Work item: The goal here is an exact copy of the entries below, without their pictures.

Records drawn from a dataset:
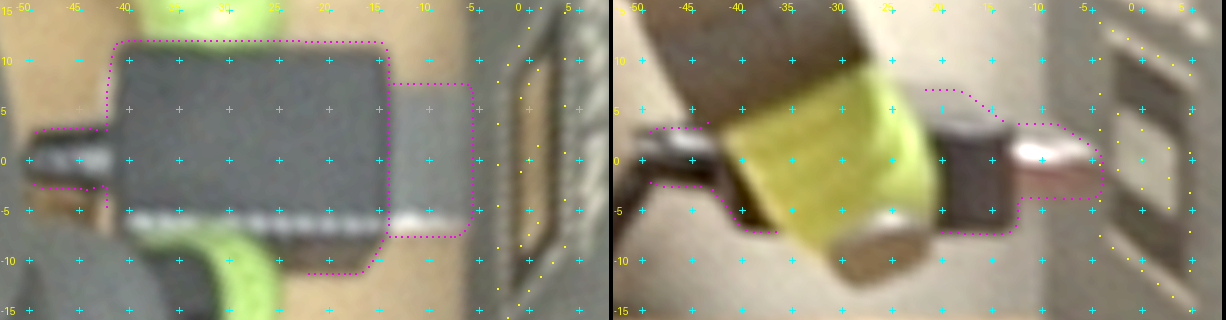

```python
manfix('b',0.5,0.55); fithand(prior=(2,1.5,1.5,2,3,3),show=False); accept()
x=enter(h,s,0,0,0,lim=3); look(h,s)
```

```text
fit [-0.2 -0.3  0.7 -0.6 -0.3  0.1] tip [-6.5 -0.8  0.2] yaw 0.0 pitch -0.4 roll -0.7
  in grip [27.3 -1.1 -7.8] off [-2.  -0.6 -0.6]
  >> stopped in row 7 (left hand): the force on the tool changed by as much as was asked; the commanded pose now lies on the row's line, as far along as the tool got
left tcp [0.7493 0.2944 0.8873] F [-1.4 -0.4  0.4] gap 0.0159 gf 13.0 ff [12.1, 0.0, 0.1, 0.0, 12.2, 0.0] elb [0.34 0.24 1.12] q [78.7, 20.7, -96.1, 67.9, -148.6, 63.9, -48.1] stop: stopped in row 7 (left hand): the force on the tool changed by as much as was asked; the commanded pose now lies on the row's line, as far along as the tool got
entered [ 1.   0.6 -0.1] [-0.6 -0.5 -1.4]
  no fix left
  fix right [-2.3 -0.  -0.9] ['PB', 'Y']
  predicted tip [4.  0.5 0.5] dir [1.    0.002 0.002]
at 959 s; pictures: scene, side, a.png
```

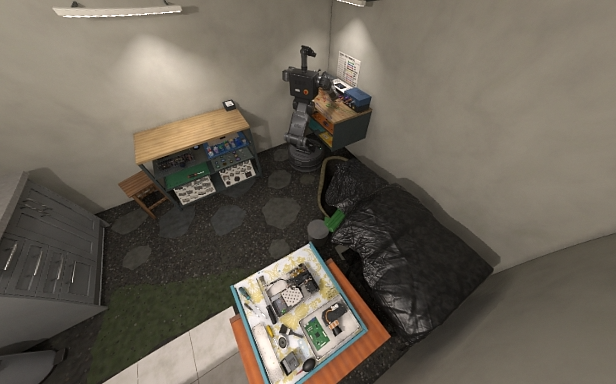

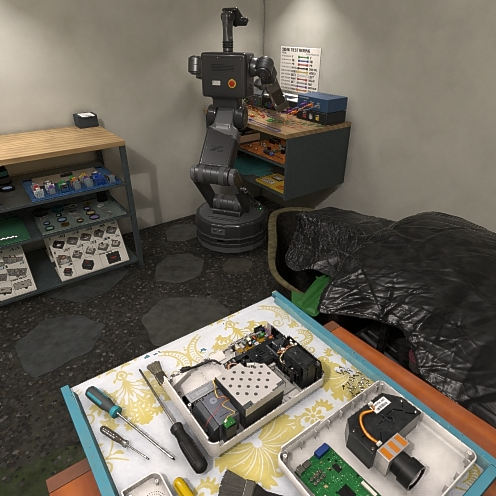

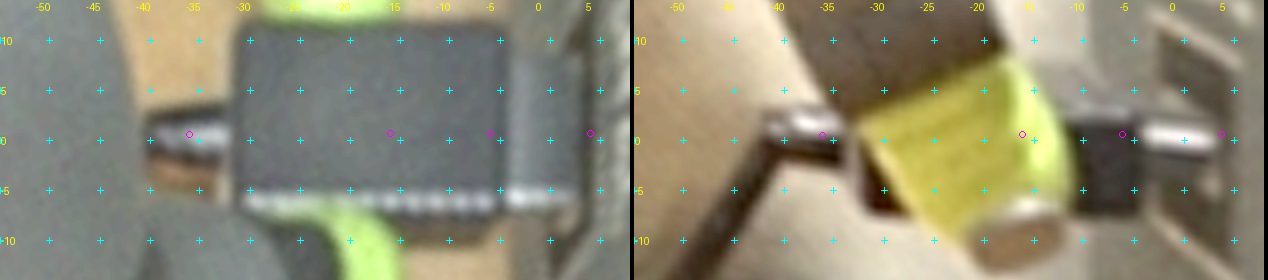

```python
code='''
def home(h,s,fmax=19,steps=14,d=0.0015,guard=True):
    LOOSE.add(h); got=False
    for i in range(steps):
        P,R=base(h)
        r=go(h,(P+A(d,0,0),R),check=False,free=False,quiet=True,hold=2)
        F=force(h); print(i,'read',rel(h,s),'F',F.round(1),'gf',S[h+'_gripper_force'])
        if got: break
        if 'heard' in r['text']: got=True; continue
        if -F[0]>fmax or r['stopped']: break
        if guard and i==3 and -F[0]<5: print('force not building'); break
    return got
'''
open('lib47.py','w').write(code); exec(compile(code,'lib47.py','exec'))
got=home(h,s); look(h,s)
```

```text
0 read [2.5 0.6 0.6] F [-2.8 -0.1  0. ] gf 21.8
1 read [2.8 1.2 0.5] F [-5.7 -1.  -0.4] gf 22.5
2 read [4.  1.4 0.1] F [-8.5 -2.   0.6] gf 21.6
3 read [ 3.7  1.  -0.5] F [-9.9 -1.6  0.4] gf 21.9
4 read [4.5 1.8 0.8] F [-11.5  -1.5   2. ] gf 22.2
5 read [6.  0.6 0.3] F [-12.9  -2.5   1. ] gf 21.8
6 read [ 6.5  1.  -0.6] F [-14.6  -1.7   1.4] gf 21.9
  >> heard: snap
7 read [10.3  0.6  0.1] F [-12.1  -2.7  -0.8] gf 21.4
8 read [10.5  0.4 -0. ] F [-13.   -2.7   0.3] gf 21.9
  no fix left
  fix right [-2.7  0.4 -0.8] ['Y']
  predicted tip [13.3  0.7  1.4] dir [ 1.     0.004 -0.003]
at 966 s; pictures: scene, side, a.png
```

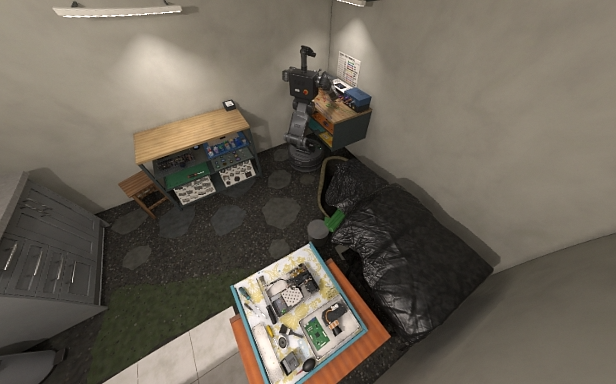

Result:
```python
manfix('b',0.5,0.55); fithand(prior=(2,1.5,1.5,2,3,3),show=False); accept()
x=enter(h,s,0,0,0,lim=3); look(h,s)
```

```text
fit [-0.2 -0.3  0.7 -0.6 -0.3  0.1] tip [-6.5 -0.8  0.2] yaw 0.0 pitch -0.4 roll -0.7
  in grip [27.3 -1.1 -7.8] off [-2.  -0.6 -0.6]
  >> stopped in row 7 (left hand): the force on the tool changed by as much as was asked; the commanded pose now lies on the row's line, as far along as the tool got
left tcp [0.7493 0.2944 0.8873] F [-1.4 -0.4  0.4] gap 0.0159 gf 13.0 ff [12.1, 0.0, 0.1, 0.0, 12.2, 0.0] elb [0.34 0.24 1.12] q [78.7, 20.7, -96.1, 67.9, -148.6, 63.9, -48.1] stop: stopped in row 7 (left hand): the force on the tool changed by as much as was asked; the commanded pose now lies on the row's line, as far along as the tool got
entered [ 1.   0.6 -0.1] [-0.6 -0.5 -1.4]
  no fix left
  fix right [-2.3 -0.  -0.9] ['PB', 'Y']
  predicted tip [4.  0.5 0.5] dir [1.    0.002 0.002]
at 959 s; pictures: scene, side, a.png
```




```python
code='''
def home(h,s,fmax=19,steps=14,d=0.0015,guard=True):
    LOOSE.add(h); got=False
    for i in range(steps):
        P,R=base(h)
        r=go(h,(P+A(d,0,0),R),check=False,free=False,quiet=True,hold=2)
        F=force(h); print(i,'read',rel(h,s),'F',F.round(1),'gf',S[h+'_gripper_force'])
        if got: break
        if 'heard' in r['text']: got=True; continue
        if -F[0]>fmax or r['stopped']: break
        if guard and i==3 and -F[0]<5: print('force not building'); break
    return got
'''
open('lib47.py','w').write(code); exec(compile(code,'lib47.py','exec'))
got=home(h,s); look(h,s)
```

```text
0 read [2.5 0.6 0.6] F [-2.8 -0.1  0. ] gf 21.8
1 read [2.8 1.2 0.5] F [-5.7 -1.  -0.4] gf 22.5
2 read [4.  1.4 0.1] F [-8.5 -2.   0.6] gf 21.6
3 read [ 3.7  1.  -0.5] F [-9.9 -1.6  0.4] gf 21.9
4 read [4.5 1.8 0.8] F [-11.5  -1.5   2. ] gf 22.2
5 read [6.  0.6 0.3] F [-12.9  -2.5   1. ] gf 21.8
6 read [ 6.5  1.  -0.6] F [-14.6  -1.7   1.4] gf 21.9
  >> heard: snap
7 read [10.3  0.6  0.1] F [-12.1  -2.7  -0.8] gf 21.4
8 read [10.5  0.4 -0. ] F [-13.   -2.7   0.3] gf 21.9
  no fix left
  fix right [-2.7  0.4 -0.8] ['Y']
  predicted tip [13.3  0.7  1.4] dir [ 1.     0.004 -0.003]
at 966 s; pictures: scene, side, a.png
```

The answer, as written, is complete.